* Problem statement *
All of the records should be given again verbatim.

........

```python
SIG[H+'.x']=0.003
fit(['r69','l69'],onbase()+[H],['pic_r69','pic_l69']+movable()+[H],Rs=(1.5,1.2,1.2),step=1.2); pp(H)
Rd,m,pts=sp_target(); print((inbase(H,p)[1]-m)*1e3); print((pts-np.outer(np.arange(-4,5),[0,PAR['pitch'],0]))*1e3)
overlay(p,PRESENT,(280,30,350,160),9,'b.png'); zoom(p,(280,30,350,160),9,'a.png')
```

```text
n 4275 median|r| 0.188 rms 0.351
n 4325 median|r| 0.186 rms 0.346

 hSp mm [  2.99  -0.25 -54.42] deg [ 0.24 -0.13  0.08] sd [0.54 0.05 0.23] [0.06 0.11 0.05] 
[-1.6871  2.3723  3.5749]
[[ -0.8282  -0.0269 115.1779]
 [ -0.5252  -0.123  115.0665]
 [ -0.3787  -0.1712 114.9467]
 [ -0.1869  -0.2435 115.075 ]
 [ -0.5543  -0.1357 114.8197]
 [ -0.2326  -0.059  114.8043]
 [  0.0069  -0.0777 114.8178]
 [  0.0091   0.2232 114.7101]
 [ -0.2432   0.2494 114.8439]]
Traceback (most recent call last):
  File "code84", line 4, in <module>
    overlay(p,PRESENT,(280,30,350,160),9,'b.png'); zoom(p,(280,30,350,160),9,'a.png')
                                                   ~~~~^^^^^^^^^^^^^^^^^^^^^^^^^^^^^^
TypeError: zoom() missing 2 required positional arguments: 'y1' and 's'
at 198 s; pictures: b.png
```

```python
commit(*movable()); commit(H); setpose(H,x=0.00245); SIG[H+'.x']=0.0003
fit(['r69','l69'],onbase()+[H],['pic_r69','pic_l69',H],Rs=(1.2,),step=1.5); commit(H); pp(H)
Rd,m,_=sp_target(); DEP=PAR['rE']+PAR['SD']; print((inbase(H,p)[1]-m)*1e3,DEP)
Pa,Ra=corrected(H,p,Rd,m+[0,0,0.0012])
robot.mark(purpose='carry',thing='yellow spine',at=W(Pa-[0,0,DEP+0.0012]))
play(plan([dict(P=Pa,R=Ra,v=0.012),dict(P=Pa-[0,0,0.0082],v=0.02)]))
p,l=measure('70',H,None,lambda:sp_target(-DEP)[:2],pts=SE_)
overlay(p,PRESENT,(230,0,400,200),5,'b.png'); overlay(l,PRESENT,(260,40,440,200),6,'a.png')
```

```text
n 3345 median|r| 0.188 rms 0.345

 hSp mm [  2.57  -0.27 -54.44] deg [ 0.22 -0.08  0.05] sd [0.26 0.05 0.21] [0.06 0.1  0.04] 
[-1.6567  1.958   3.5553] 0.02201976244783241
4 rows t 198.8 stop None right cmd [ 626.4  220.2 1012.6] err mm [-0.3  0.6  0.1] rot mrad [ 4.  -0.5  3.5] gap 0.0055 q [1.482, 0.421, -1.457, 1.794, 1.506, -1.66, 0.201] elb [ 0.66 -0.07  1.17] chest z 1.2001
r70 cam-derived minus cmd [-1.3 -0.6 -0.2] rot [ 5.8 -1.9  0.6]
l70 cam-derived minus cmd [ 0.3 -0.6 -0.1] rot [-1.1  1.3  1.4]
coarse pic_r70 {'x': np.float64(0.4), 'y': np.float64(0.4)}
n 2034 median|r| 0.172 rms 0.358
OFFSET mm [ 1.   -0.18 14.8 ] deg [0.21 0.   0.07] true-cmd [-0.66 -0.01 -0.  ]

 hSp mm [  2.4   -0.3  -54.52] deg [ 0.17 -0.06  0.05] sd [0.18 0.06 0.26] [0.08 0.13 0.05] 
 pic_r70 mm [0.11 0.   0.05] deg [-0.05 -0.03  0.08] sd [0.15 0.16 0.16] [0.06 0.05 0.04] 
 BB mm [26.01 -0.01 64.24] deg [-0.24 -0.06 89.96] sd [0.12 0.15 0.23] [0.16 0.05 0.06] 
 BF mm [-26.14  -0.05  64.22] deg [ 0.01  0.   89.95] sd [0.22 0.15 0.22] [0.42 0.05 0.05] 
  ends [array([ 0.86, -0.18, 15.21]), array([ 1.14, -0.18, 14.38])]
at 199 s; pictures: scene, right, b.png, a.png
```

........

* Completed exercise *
```python
SIG[H+'.x']=0.003
fit(['r69','l69'],onbase()+[H],['pic_r69','pic_l69']+movable()+[H],Rs=(1.5,1.2,1.2),step=1.2); pp(H)
Rd,m,pts=sp_target(); print((inbase(H,p)[1]-m)*1e3); print((pts-np.outer(np.arange(-4,5),[0,PAR['pitch'],0]))*1e3)
overlay(p,PRESENT,(280,30,350,160),9,'b.png'); zoom(p,(280,30,350,160),9,'a.png')
```

```text
n 4275 median|r| 0.188 rms 0.351
n 4325 median|r| 0.186 rms 0.346

 hSp mm [  2.99  -0.25 -54.42] deg [ 0.24 -0.13  0.08] sd [0.54 0.05 0.23] [0.06 0.11 0.05] 
[-1.6871  2.3723  3.5749]
[[ -0.8282  -0.0269 115.1779]
 [ -0.5252  -0.123  115.0665]
 [ -0.3787  -0.1712 114.9467]
 [ -0.1869  -0.2435 115.075 ]
 [ -0.5543  -0.1357 114.8197]
 [ -0.2326  -0.059  114.8043]
 [  0.0069  -0.0777 114.8178]
 [  0.0091   0.2232 114.7101]
 [ -0.2432   0.2494 114.8439]]
Traceback (most recent call last):
  File "code84", line 4, in <module>
    overlay(p,PRESENT,(280,30,350,160),9,'b.png'); zoom(p,(280,30,350,160),9,'a.png')
                                                   ~~~~^^^^^^^^^^^^^^^^^^^^^^^^^^^^^^
TypeError: zoom() missing 2 required positional arguments: 'y1' and 's'
at 198 s; pictures: b.png
```

```python
commit(*movable()); commit(H); setpose(H,x=0.00245); SIG[H+'.x']=0.0003
fit(['r69','l69'],onbase()+[H],['pic_r69','pic_l69',H],Rs=(1.2,),step=1.5); commit(H); pp(H)
Rd,m,_=sp_target(); DEP=PAR['rE']+PAR['SD']; print((inbase(H,p)[1]-m)*1e3,DEP)
Pa,Ra=corrected(H,p,Rd,m+[0,0,0.0012])
robot.mark(purpose='carry',thing='yellow spine',at=W(Pa-[0,0,DEP+0.0012]))
play(plan([dict(P=Pa,R=Ra,v=0.012),dict(P=Pa-[0,0,0.0082],v=0.02)]))
p,l=measure('70',H,None,lambda:sp_target(-DEP)[:2],pts=SE_)
overlay(p,PRESENT,(230,0,400,200),5,'b.png'); overlay(l,PRESENT,(260,40,440,200),6,'a.png')
```

```text
n 3345 median|r| 0.188 rms 0.345

 hSp mm [  2.57  -0.27 -54.44] deg [ 0.22 -0.08  0.05] sd [0.26 0.05 0.21] [0.06 0.1  0.04] 
[-1.6567  1.958   3.5553] 0.02201976244783241
4 rows t 198.8 stop None right cmd [ 626.4  220.2 1012.6] err mm [-0.3  0.6  0.1] rot mrad [ 4.  -0.5  3.5] gap 0.0055 q [1.482, 0.421, -1.457, 1.794, 1.506, -1.66, 0.201] elb [ 0.66 -0.07  1.17] chest z 1.2001
r70 cam-derived minus cmd [-1.3 -0.6 -0.2] rot [ 5.8 -1.9  0.6]
l70 cam-derived minus cmd [ 0.3 -0.6 -0.1] rot [-1.1  1.3  1.4]
coarse pic_r70 {'x': np.float64(0.4), 'y': np.float64(0.4)}
n 2034 median|r| 0.172 rms 0.358
OFFSET mm [ 1.   -0.18 14.8 ] deg [0.21 0.   0.07] true-cmd [-0.66 -0.01 -0.  ]

 hSp mm [  2.4   -0.3  -54.52] deg [ 0.17 -0.06  0.05] sd [0.18 0.06 0.26] [0.08 0.13 0.05] 
 pic_r70 mm [0.11 0.   0.05] deg [-0.05 -0.03  0.08] sd [0.15 0.16 0.16] [0.06 0.05 0.04] 
 BB mm [26.01 -0.01 64.24] deg [-0.24 -0.06 89.96] sd [0.12 0.15 0.23] [0.16 0.05 0.06] 
 BF mm [-26.14  -0.05  64.22] deg [ 0.01  0.   89.95] sd [0.22 0.15 0.22] [0.42 0.05 0.05] 
  ends [array([ 0.86, -0.18, 15.21]), array([ 1.14, -0.18, 14.38])]
at 199 s; pictures: scene, right, b.png, a.png
```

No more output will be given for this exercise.